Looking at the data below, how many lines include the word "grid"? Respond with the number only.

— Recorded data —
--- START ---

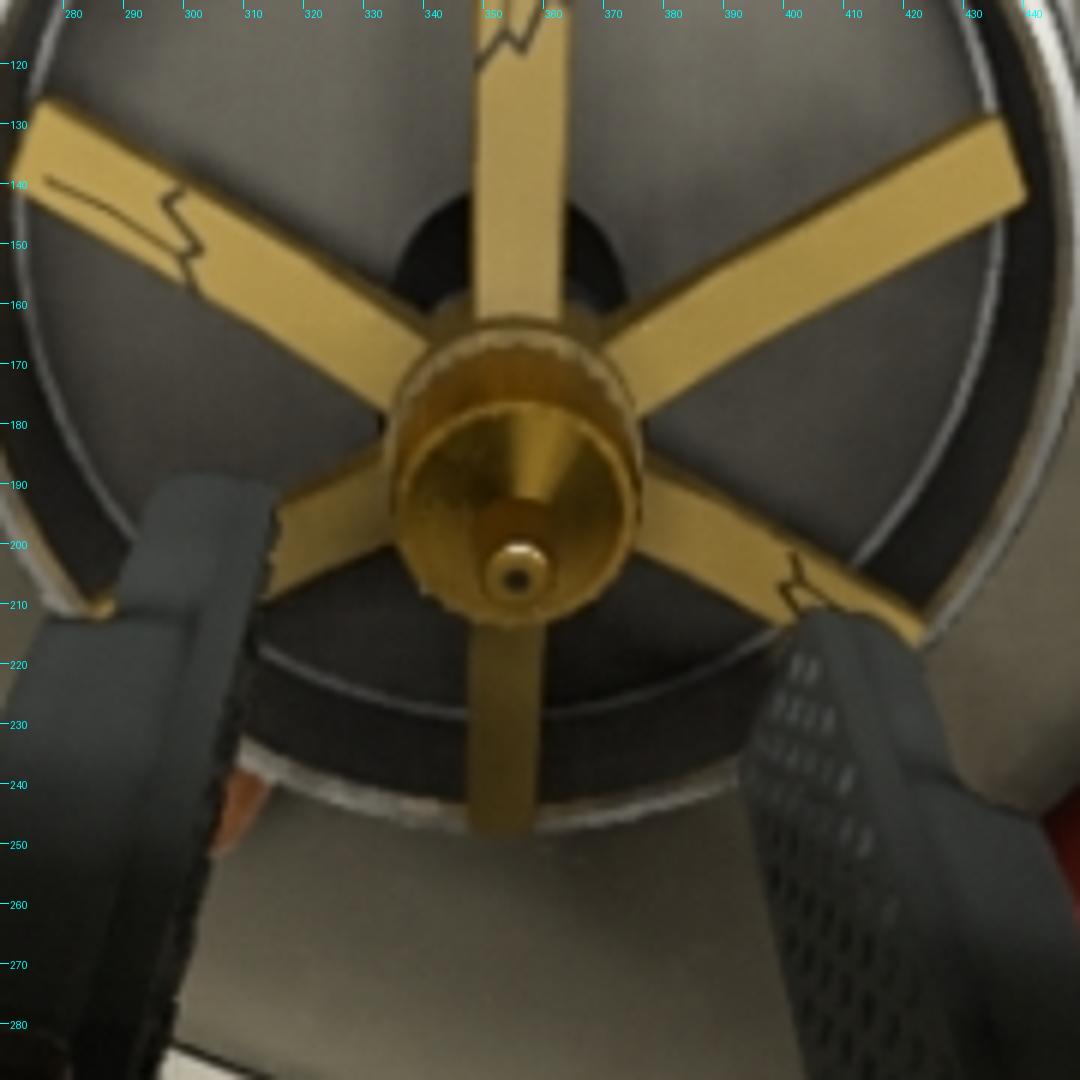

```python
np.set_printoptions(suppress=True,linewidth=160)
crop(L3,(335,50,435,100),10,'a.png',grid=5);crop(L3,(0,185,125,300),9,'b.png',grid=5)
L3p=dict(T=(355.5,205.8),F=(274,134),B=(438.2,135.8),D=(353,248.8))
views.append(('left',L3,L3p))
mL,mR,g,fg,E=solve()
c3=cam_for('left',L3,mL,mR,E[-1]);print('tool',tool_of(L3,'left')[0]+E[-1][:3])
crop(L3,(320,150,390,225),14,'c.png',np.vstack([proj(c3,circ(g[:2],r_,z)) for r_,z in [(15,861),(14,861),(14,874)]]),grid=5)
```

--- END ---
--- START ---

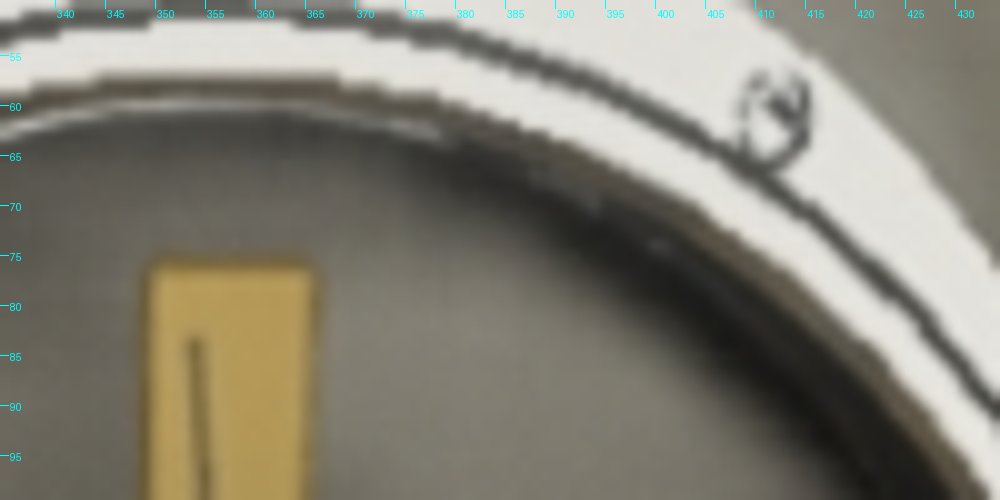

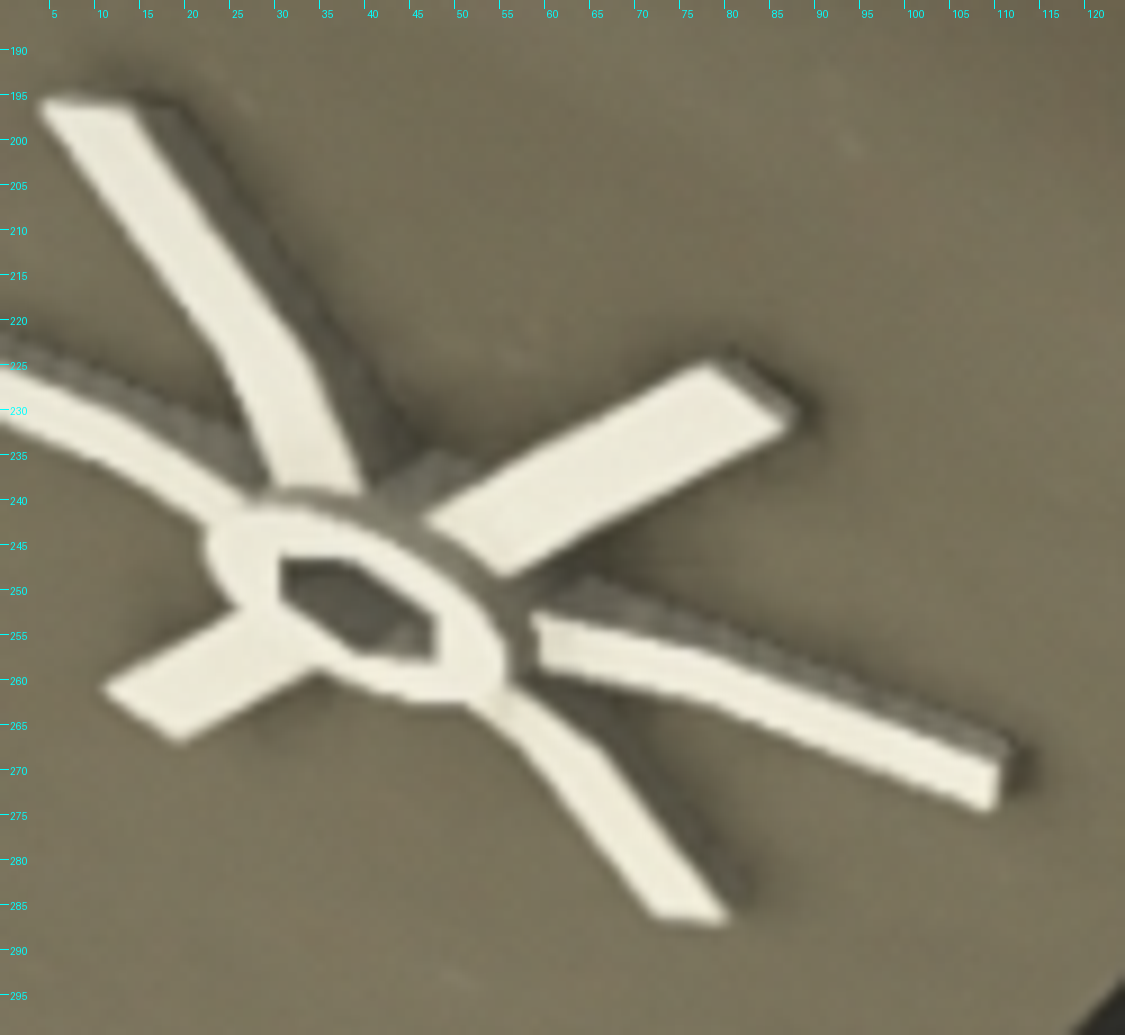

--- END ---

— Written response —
2